The Ministry of Electronics and Information Technology (MeitY) with Drone Federation of India, has introduced NIDAR 2.0 (2026-27) under the SwaYaan initiative to build indigenous drones and flight controllers powered by India’s homegrown VEGA
processor. This innovation reduces reliance on foreign chips, strengthen the domestic drone and electronics manufacturing ecosystem. This initiative aims to accelerate the development of next-generation unmanned aerial system (UAS) by encouraging startups, researchers, and industry to build drones using domestically manufactured electronic components.
NIDAR 2.0 stands for National Innovation Challenge for Drone Application and Research that aligns with government’s vision of Atmanirbhar Bharat, the India Semiconductor Mission (ISM), and the Designed Linked Incentive (DLI) Scheme. The goal of this hackathon is to provide a valuable opportunity for students and working professionals to build flight controller and autopilot hardware powered by India’s indigenous VEGA microchip.
According to MeitY release, NIDAR 2.0 offers a prize pool of more than 65 lakh that not only promote innovation but also supports startups, nurtures young talents, and accelerate the development of domestic drones and semiconductor technologies through incubation, technical mentorship, and industry collaboration.

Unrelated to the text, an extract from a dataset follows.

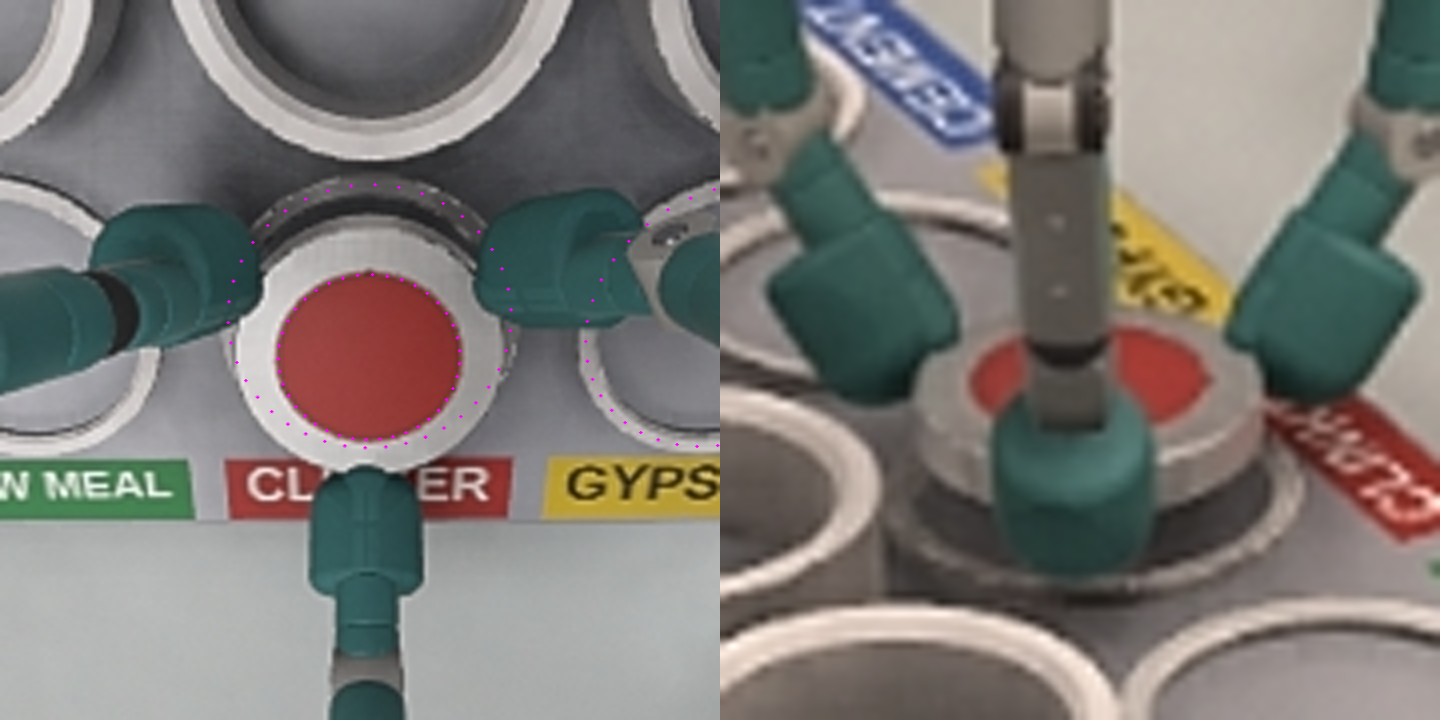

Launching the challenge, MeitY Secretary S Krishnan said, “NIDAR 2.0 takes our students from just flying drones to building the drone’s brain. When the drone’s brain runs on India’s own VEGA processor, we are not just training engineers. We are laying the foundation of a self-reliant drone industry.”
The primary focus of this hackathon is to build autonomous swarm drones capable of locating survivors and delivering medical supplies in disaster-hit areas without an external communication network, and developing GPS-denied drones for indoor industrial inspection. By collaborating as a coordinated fleet, swarm drones can rapidly survey large areas, identify victims using onboard sensors and AI-based image processing, and optimizing search-and-rescue operations without relying on constant human intervention.